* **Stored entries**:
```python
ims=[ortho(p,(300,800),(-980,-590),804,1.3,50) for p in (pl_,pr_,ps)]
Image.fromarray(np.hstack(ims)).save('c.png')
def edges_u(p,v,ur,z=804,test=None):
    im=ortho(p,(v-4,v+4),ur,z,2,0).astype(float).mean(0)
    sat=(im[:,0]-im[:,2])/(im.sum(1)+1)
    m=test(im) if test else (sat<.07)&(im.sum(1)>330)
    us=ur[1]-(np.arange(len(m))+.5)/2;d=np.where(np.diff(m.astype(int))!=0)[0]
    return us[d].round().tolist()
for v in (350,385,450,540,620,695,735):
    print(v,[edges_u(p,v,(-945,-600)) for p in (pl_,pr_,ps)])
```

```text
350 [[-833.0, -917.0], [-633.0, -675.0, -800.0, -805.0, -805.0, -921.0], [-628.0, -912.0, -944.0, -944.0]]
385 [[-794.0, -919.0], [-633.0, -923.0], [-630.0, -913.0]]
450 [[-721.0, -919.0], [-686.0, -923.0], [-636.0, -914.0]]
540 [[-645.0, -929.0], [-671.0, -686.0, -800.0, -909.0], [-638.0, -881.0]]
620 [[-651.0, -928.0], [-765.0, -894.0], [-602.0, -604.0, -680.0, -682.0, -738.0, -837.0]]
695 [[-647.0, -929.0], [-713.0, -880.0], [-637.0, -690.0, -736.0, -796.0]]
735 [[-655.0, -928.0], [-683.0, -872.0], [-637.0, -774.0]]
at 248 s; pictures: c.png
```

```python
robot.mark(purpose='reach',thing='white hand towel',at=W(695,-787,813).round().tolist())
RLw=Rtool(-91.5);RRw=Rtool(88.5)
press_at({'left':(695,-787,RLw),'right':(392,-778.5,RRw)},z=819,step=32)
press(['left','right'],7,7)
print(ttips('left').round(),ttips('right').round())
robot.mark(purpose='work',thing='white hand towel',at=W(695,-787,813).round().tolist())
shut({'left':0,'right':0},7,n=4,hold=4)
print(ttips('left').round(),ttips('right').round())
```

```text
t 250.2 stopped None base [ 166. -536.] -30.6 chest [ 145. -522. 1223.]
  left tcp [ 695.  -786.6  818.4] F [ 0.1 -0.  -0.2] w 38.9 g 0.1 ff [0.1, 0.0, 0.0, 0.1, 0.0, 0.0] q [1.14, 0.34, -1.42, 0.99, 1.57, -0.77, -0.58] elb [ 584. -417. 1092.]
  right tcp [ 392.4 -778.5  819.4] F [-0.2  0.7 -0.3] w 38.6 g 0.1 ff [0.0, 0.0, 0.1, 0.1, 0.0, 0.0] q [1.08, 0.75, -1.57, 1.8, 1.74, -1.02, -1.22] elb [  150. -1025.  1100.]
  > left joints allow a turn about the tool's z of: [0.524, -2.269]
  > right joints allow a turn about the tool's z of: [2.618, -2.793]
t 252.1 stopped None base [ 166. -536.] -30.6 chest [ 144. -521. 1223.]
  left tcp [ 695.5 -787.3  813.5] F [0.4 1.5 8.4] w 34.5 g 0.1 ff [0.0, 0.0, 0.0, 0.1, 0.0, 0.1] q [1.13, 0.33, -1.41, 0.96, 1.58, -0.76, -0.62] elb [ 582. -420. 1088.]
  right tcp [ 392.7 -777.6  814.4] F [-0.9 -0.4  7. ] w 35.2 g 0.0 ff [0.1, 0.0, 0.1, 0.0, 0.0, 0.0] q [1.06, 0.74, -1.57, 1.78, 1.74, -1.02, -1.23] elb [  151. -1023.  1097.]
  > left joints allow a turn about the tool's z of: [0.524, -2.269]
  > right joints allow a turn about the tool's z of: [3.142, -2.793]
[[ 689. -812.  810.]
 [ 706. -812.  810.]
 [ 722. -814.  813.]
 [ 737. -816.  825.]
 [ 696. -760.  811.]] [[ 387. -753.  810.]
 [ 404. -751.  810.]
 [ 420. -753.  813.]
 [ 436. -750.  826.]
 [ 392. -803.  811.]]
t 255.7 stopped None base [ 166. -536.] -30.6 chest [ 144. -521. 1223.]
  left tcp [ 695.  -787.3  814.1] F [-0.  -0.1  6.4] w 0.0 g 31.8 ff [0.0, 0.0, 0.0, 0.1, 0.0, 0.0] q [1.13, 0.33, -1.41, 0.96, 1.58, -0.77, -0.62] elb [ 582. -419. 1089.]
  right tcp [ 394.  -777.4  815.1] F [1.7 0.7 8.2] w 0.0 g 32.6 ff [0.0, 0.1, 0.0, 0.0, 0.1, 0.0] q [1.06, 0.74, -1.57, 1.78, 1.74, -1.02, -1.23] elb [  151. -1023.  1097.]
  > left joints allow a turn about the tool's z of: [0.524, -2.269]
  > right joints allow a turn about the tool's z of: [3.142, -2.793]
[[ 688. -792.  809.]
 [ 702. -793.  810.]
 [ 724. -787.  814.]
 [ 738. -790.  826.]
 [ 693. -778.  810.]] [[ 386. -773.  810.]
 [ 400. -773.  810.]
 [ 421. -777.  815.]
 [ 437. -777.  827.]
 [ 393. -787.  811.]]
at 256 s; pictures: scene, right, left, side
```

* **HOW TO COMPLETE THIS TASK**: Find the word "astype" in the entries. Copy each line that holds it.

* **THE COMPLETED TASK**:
    im=ortho(p,(v-4,v+4),ur,z,2,0).astype(float).mean(0)
    us=ur[1]-(np.arange(len(m))+.5)/2;d=np.where(np.diff(m.astype(int))!=0)[0]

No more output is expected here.